- The poster for UFC Fight Night: Hernandez vs. Pereira
- Promotion: Ultimate Fighting Championship
- Date: October 19, 2024
- Venue: UFC Apex
- City: Enterprise, Nevada, United States
- Attendance: Not announced

Event chronology
| UFC Fight Night: Royval vs. Taira | UFC Fight Night: Hernandez vs. Pereira | UFC 308: Topuria vs. Holloway |

= UFC Fight Night: Hernandez vs. Pereira =

Mixed martial arts event in 2024

UFC Fight Night: Hernandez vs. Pereira (also known as UFC Fight Night 245, UFC on ESPN+ 103 and UFC Vegas 99) was a mixed martial arts event produced by the Ultimate Fighting Championship that took place on October 19, 2024, at the UFC Apex facility in Las Vegas, Nevada, United States.

==Background==
A middleweight bout between former LFA Middleweight Champion Anthony Hernandez and Michel Pereira served as the main event. The pairing was expected to take place at UFC 306, before being moved to this event.
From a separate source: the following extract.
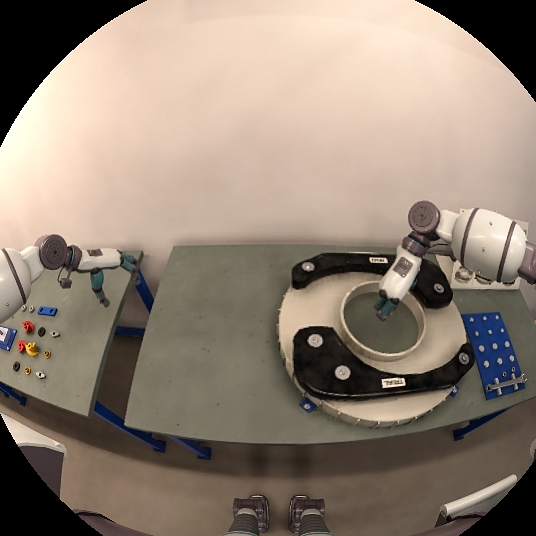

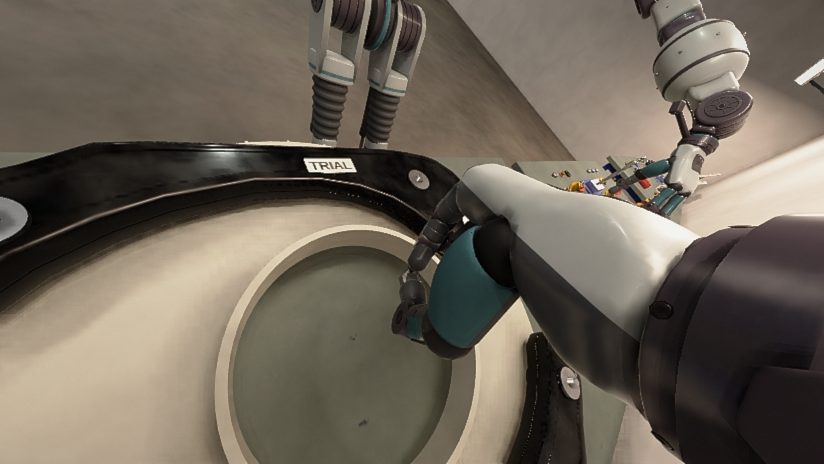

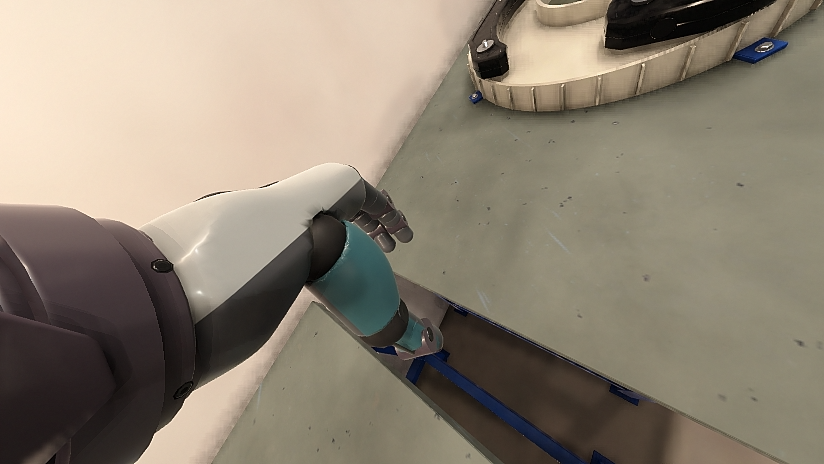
Former Invicta FC Atomweight Champion Rayanne dos Santos was expected to face Alice Ardelean in a women's strawweight bout at the event. However, Santos withdrew in early September due to a broken arm. She was replaced by Melissa Martinez.

A bantamweight bout between Jake Hadley and Brady Hiestand was scheduled for this event. However, Hiestand withdrew from the fight for unknown reasons and was replaced by promotional newcomer Cameron Smotherman on under one week's notice.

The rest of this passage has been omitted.